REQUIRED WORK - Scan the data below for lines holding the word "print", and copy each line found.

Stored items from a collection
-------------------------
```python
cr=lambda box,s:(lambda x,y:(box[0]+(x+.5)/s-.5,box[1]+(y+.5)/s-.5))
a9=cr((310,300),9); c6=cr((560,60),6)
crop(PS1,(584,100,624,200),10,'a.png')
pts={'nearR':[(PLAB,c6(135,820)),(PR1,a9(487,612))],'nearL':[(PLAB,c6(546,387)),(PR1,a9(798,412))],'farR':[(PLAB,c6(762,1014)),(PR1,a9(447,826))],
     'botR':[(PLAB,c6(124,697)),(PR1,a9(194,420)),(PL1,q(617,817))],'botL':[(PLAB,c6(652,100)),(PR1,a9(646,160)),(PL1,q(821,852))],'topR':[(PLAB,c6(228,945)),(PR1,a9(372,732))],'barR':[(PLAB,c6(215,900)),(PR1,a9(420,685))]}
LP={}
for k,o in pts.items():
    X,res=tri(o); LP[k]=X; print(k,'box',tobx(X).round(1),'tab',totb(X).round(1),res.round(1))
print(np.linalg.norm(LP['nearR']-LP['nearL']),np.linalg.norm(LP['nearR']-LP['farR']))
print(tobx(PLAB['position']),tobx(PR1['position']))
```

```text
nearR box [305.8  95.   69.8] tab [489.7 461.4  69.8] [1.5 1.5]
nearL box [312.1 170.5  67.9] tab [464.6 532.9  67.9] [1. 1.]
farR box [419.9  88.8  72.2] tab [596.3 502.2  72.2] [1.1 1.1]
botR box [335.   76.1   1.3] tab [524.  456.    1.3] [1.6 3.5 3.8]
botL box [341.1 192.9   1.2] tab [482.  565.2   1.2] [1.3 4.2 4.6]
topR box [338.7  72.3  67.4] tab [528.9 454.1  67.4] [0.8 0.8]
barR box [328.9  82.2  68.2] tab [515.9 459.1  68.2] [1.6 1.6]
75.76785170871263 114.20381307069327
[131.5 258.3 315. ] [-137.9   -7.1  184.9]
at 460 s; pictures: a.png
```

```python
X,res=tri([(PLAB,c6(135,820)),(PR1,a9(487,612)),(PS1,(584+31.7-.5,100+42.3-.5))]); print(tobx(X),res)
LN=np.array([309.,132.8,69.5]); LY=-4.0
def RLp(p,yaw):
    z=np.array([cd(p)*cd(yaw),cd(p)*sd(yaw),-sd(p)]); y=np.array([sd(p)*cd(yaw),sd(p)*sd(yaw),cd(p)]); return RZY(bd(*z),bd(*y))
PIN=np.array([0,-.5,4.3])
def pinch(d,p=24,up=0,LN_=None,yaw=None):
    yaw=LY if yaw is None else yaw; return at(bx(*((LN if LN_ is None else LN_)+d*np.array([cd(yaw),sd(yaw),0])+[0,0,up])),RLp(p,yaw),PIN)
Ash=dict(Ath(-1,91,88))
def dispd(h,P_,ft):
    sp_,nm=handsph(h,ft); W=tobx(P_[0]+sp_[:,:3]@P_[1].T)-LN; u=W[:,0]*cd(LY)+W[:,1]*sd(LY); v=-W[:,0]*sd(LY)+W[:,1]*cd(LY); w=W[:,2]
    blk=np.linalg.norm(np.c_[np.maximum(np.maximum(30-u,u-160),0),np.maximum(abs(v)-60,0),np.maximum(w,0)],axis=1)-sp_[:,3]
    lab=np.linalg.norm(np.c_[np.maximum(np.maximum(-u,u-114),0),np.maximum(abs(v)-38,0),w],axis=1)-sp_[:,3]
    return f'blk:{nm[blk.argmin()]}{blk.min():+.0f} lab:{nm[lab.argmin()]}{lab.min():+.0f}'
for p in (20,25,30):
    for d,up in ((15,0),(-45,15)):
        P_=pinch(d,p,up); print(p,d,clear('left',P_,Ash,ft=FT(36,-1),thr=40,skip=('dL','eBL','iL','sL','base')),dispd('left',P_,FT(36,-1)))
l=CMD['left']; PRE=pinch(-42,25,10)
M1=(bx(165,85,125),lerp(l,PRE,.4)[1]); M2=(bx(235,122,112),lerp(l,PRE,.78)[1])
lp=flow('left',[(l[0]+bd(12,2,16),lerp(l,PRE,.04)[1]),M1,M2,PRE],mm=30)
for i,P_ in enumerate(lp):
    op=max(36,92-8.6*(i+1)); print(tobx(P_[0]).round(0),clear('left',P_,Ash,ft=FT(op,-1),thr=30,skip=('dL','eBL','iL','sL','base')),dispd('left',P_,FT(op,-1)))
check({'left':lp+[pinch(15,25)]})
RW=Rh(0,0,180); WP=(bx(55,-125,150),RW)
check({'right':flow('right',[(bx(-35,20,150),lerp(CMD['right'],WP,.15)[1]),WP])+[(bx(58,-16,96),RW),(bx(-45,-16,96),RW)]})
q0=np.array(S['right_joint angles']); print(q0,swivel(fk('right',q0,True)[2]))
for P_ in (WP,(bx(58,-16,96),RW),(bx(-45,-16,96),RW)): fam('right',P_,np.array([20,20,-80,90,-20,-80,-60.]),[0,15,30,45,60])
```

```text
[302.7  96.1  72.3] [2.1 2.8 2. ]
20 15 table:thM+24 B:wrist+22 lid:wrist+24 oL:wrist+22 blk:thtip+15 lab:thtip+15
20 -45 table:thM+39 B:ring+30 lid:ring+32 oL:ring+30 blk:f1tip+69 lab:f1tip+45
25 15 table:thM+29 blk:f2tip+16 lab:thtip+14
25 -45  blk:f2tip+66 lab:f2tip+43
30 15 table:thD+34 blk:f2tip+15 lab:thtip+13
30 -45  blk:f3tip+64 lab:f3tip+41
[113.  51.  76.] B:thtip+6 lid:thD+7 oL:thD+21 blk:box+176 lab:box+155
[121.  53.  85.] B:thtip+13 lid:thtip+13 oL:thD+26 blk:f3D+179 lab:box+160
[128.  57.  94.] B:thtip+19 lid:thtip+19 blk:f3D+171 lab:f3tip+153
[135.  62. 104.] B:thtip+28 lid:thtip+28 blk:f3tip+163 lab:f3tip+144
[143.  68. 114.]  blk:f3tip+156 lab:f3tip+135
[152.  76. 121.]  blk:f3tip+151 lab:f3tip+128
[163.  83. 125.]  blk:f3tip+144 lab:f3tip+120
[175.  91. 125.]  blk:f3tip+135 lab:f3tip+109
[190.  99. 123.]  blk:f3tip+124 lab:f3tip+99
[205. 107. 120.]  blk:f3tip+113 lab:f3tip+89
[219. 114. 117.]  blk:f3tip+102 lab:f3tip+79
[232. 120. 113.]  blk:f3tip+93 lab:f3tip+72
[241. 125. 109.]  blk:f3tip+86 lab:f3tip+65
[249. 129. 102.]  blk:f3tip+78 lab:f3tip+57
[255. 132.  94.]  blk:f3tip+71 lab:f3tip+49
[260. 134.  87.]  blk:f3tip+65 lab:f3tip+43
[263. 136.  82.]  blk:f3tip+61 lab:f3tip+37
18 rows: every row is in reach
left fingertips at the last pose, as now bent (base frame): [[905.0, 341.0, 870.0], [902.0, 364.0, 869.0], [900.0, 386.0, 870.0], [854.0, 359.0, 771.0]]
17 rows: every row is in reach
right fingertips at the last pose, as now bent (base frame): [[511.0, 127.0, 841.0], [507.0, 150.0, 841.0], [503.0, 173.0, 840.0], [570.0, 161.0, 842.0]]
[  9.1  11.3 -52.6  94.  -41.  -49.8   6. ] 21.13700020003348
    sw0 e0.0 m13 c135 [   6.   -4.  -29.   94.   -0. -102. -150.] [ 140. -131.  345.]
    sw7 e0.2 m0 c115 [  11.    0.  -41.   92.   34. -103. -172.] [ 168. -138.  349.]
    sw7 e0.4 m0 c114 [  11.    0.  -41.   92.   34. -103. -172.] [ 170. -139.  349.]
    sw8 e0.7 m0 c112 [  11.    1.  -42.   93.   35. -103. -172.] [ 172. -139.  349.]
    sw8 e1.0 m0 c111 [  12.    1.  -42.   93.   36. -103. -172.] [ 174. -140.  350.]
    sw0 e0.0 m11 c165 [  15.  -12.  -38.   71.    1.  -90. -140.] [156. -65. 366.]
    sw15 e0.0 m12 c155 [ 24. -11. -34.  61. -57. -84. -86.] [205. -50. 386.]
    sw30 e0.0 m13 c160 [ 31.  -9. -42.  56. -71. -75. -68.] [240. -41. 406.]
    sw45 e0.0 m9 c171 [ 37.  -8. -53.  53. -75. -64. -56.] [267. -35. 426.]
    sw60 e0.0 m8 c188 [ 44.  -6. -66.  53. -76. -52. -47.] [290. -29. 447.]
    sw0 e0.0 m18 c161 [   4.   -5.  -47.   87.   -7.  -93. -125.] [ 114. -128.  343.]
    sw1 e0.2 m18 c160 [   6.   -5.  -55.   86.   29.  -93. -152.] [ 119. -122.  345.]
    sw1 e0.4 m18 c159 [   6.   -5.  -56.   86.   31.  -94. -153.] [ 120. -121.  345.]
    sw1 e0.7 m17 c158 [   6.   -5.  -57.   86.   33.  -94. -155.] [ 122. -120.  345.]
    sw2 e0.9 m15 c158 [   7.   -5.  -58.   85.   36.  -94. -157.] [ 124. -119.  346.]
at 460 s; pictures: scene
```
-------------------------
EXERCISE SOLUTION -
    X,res=tri(o); LP[k]=X; print(k,'box',tobx(X).round(1),'tab',totb(X).round(1),res.round(1))
print(np.linalg.norm(LP['nearR']-LP['nearL']),np.linalg.norm(LP['nearR']-LP['farR']))
print(tobx(PLAB['position']),tobx(PR1['position']))
X,res=tri([(PLAB,c6(135,820)),(PR1,a9(487,612)),(PS1,(584+31.7-.5,100+42.3-.5))]); print(tobx(X),res)
        P_=pinch(d,p,up); print(p,d,clear('left',P_,Ash,ft=FT(36,-1),thr=40,skip=('dL','eBL','iL','sL','base')),dispd('left',P_,FT(36,-1)))
    op=max(36,92-8.6*(i+1)); print(tobx(P_[0]).round(0),clear('left',P_,Ash,ft=FT(op,-1),thr=30,skip=('dL','eBL','iL','sL','base')),dispd('left',P_,FT(op,-1)))
q0=np.array(S['right_joint angles']); print(q0,swivel(fk('right',q0,True)[2]))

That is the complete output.